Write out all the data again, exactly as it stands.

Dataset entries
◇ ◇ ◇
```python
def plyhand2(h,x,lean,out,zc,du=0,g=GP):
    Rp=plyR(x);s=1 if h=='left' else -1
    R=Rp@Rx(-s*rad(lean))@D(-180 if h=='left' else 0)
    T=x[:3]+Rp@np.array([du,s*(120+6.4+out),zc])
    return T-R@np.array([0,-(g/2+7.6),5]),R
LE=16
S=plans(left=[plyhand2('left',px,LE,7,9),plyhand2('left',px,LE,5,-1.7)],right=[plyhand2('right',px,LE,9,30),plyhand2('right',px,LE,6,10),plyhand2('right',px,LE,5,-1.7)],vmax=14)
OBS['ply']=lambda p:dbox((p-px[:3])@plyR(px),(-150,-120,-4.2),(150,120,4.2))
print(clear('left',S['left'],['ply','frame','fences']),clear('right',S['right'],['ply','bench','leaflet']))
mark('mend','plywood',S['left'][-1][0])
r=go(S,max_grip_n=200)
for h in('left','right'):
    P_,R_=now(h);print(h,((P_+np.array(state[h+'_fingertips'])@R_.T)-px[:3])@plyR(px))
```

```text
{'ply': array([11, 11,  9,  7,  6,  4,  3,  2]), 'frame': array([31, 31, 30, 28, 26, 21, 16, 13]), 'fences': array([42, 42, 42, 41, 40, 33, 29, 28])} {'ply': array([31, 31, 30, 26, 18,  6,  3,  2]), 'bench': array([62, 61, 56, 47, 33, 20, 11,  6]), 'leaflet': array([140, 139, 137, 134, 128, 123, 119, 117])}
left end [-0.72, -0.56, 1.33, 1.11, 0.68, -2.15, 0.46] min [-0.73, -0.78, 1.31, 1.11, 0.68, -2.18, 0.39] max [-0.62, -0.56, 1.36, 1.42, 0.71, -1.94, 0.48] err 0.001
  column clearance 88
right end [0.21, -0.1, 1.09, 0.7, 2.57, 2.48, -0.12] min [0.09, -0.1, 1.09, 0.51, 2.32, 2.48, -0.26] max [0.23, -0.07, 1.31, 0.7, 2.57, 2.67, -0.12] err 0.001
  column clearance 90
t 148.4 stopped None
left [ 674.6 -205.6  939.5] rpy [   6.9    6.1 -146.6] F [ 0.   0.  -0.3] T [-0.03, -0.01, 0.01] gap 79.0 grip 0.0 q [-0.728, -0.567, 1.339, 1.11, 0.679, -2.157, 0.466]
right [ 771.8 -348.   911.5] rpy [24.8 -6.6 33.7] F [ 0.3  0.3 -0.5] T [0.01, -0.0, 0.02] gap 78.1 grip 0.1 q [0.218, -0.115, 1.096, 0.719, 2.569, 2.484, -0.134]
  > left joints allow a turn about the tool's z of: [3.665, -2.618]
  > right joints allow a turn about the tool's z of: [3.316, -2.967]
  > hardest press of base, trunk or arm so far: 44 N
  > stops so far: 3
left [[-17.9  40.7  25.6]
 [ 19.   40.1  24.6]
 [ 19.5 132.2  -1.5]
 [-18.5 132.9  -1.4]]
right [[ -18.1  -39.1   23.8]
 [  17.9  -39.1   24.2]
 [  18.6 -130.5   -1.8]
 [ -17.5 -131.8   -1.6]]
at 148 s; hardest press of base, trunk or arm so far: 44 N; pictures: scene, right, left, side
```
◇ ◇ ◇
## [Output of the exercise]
```python
def plyhand2(h,x,lean,out,zc,du=0,g=GP):
    Rp=plyR(x);s=1 if h=='left' else -1
    R=Rp@Rx(-s*rad(lean))@D(-180 if h=='left' else 0)
    T=x[:3]+Rp@np.array([du,s*(120+6.4+out),zc])
    return T-R@np.array([0,-(g/2+7.6),5]),R
LE=16
S=plans(left=[plyhand2('left',px,LE,7,9),plyhand2('left',px,LE,5,-1.7)],right=[plyhand2('right',px,LE,9,30),plyhand2('right',px,LE,6,10),plyhand2('right',px,LE,5,-1.7)],vmax=14)
OBS['ply']=lambda p:dbox((p-px[:3])@plyR(px),(-150,-120,-4.2),(150,120,4.2))
print(clear('left',S['left'],['ply','frame','fences']),clear('right',S['right'],['ply','bench','leaflet']))
mark('mend','plywood',S['left'][-1][0])
r=go(S,max_grip_n=200)
for h in('left','right'):
    P_,R_=now(h);print(h,((P_+np.array(state[h+'_fingertips'])@R_.T)-px[:3])@plyR(px))
```

```text
{'ply': array([11, 11,  9,  7,  6,  4,  3,  2]), 'frame': array([31, 31, 30, 28, 26, 21, 16, 13]), 'fences': array([42, 42, 42, 41, 40, 33, 29, 28])} {'ply': array([31, 31, 30, 26, 18,  6,  3,  2]), 'bench': array([62, 61, 56, 47, 33, 20, 11,  6]), 'leaflet': array([140, 139, 137, 134, 128, 123, 119, 117])}
left end [-0.72, -0.56, 1.33, 1.11, 0.68, -2.15, 0.46] min [-0.73, -0.78, 1.31, 1.11, 0.68, -2.18, 0.39] max [-0.62, -0.56, 1.36, 1.42, 0.71, -1.94, 0.48] err 0.001
  column clearance 88
right end [0.21, -0.1, 1.09, 0.7, 2.57, 2.48, -0.12] min [0.09, -0.1, 1.09, 0.51, 2.32, 2.48, -0.26] max [0.23, -0.07, 1.31, 0.7, 2.57, 2.67, -0.12] err 0.001
  column clearance 90
t 148.4 stopped None
left [ 674.6 -205.6  939.5] rpy [   6.9    6.1 -146.6] F [ 0.   0.  -0.3] T [-0.03, -0.01, 0.01] gap 79.0 grip 0.0 q [-0.728, -0.567, 1.339, 1.11, 0.679, -2.157, 0.466]
right [ 771.8 -348.   911.5] rpy [24.8 -6.6 33.7] F [ 0.3  0.3 -0.5] T [0.01, -0.0, 0.02] gap 78.1 grip 0.1 q [0.218, -0.115, 1.096, 0.719, 2.569, 2.484, -0.134]
  > left joints allow a turn about the tool's z of: [3.665, -2.618]
  > right joints allow a turn about the tool's z of: [3.316, -2.967]
  > hardest press of base, trunk or arm so far: 44 N
  > stops so far: 3
left [[-17.9  40.7  25.6]
 [ 19.   40.1  24.6]
 [ 19.5 132.2  -1.5]
 [-18.5 132.9  -1.4]]
right [[ -18.1  -39.1   23.8]
 [  17.9  -39.1   24.2]
 [  18.6 -130.5   -1.8]
 [ -17.5 -131.8   -1.6]]
at 148 s; hardest press of base, trunk or arm so far: 44 N; pictures: scene, right, left, side
```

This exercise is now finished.